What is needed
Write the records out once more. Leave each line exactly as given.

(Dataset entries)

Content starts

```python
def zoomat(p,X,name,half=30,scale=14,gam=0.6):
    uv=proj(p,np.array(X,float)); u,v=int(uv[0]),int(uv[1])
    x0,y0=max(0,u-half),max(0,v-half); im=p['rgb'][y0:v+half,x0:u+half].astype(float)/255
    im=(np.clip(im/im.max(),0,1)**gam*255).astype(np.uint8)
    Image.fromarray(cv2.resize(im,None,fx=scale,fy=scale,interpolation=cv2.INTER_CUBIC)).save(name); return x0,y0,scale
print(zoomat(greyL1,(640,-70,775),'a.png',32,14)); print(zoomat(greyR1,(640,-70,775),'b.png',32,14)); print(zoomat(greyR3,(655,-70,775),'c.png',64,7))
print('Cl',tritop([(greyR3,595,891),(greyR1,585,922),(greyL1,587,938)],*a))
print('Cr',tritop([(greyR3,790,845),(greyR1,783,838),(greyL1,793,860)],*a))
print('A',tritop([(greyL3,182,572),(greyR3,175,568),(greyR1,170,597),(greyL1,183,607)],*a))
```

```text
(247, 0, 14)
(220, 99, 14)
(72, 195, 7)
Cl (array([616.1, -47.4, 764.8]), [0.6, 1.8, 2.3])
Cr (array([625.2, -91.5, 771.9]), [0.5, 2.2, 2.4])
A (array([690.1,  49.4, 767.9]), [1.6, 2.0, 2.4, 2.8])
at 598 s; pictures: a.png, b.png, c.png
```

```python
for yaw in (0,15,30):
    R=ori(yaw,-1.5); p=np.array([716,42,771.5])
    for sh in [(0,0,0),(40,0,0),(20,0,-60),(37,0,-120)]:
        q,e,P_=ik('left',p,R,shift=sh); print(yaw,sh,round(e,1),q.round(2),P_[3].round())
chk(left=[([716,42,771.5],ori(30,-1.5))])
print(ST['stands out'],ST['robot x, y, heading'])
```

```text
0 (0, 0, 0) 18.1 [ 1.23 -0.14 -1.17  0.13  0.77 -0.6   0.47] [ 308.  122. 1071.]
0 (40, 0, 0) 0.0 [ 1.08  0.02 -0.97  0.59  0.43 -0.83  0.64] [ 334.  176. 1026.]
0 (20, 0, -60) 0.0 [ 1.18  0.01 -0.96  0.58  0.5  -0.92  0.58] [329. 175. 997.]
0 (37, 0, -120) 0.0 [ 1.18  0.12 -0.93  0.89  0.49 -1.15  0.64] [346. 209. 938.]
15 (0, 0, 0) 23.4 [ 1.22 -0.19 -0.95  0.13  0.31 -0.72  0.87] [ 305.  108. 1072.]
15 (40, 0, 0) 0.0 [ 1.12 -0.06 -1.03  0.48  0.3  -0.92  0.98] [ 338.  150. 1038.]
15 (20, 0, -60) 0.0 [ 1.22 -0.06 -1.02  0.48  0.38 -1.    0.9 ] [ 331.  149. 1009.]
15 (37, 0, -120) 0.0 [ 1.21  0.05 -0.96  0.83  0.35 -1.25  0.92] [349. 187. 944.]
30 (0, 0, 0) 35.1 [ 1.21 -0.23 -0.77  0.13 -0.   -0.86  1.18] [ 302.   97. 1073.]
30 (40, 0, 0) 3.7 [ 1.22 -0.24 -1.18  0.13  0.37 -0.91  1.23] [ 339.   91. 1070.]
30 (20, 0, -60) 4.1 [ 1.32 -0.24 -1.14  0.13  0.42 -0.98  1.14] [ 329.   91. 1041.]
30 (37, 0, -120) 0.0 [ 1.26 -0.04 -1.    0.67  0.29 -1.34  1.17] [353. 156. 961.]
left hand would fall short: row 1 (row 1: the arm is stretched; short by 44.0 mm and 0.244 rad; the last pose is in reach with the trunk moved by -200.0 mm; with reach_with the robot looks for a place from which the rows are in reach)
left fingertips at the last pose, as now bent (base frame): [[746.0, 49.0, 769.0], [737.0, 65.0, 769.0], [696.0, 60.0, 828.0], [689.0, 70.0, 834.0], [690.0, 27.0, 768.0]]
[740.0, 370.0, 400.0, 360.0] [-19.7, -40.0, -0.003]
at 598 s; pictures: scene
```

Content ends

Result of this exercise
```python
def zoomat(p,X,name,half=30,scale=14,gam=0.6):
    uv=proj(p,np.array(X,float)); u,v=int(uv[0]),int(uv[1])
    x0,y0=max(0,u-half),max(0,v-half); im=p['rgb'][y0:v+half,x0:u+half].astype(float)/255
    im=(np.clip(im/im.max(),0,1)**gam*255).astype(np.uint8)
    Image.fromarray(cv2.resize(im,None,fx=scale,fy=scale,interpolation=cv2.INTER_CUBIC)).save(name); return x0,y0,scale
print(zoomat(greyL1,(640,-70,775),'a.png',32,14)); print(zoomat(greyR1,(640,-70,775),'b.png',32,14)); print(zoomat(greyR3,(655,-70,775),'c.png',64,7))
print('Cl',tritop([(greyR3,595,891),(greyR1,585,922),(greyL1,587,938)],*a))
print('Cr',tritop([(greyR3,790,845),(greyR1,783,838),(greyL1,793,860)],*a))
print('A',tritop([(greyL3,182,572),(greyR3,175,568),(greyR1,170,597),(greyL1,183,607)],*a))
```

```text
(247, 0, 14)
(220, 99, 14)
(72, 195, 7)
Cl (array([616.1, -47.4, 764.8]), [0.6, 1.8, 2.3])
Cr (array([625.2, -91.5, 771.9]), [0.5, 2.2, 2.4])
A (array([690.1,  49.4, 767.9]), [1.6, 2.0, 2.4, 2.8])
at 598 s; pictures: a.png, b.png, c.png
```

```python
for yaw in (0,15,30):
    R=ori(yaw,-1.5); p=np.array([716,42,771.5])
    for sh in [(0,0,0),(40,0,0),(20,0,-60),(37,0,-120)]:
        q,e,P_=ik('left',p,R,shift=sh); print(yaw,sh,round(e,1),q.round(2),P_[3].round())
chk(left=[([716,42,771.5],ori(30,-1.5))])
print(ST['stands out'],ST['robot x, y, heading'])
```

```text
0 (0, 0, 0) 18.1 [ 1.23 -0.14 -1.17  0.13  0.77 -0.6   0.47] [ 308.  122. 1071.]
0 (40, 0, 0) 0.0 [ 1.08  0.02 -0.97  0.59  0.43 -0.83  0.64] [ 334.  176. 1026.]
0 (20, 0, -60) 0.0 [ 1.18  0.01 -0.96  0.58  0.5  -0.92  0.58] [329. 175. 997.]
0 (37, 0, -120) 0.0 [ 1.18  0.12 -0.93  0.89  0.49 -1.15  0.64] [346. 209. 938.]
15 (0, 0, 0) 23.4 [ 1.22 -0.19 -0.95  0.13  0.31 -0.72  0.87] [ 305.  108. 1072.]
15 (40, 0, 0) 0.0 [ 1.12 -0.06 -1.03  0.48  0.3  -0.92  0.98] [ 338.  150. 1038.]
15 (20, 0, -60) 0.0 [ 1.22 -0.06 -1.02  0.48  0.38 -1.    0.9 ] [ 331.  149. 1009.]
15 (37, 0, -120) 0.0 [ 1.21  0.05 -0.96  0.83  0.35 -1.25  0.92] [349. 187. 944.]
30 (0, 0, 0) 35.1 [ 1.21 -0.23 -0.77  0.13 -0.   -0.86  1.18] [ 302.   97. 1073.]
30 (40, 0, 0) 3.7 [ 1.22 -0.24 -1.18  0.13  0.37 -0.91  1.23] [ 339.   91. 1070.]
30 (20, 0, -60) 4.1 [ 1.32 -0.24 -1.14  0.13  0.42 -0.98  1.14] [ 329.   91. 1041.]
30 (37, 0, -120) 0.0 [ 1.26 -0.04 -1.    0.67  0.29 -1.34  1.17] [353. 156. 961.]
left hand would fall short: row 1 (row 1: the arm is stretched; short by 44.0 mm and 0.244 rad; the last pose is in reach with the trunk moved by -200.0 mm; with reach_with the robot looks for a place from which the rows are in reach)
left fingertips at the last pose, as now bent (base frame): [[746.0, 49.0, 769.0], [737.0, 65.0, 769.0], [696.0, 60.0, 828.0], [689.0, 70.0, 834.0], [690.0, 27.0, 768.0]]
[740.0, 370.0, 400.0, 360.0] [-19.7, -40.0, -0.003]
at 598 s; pictures: scene
```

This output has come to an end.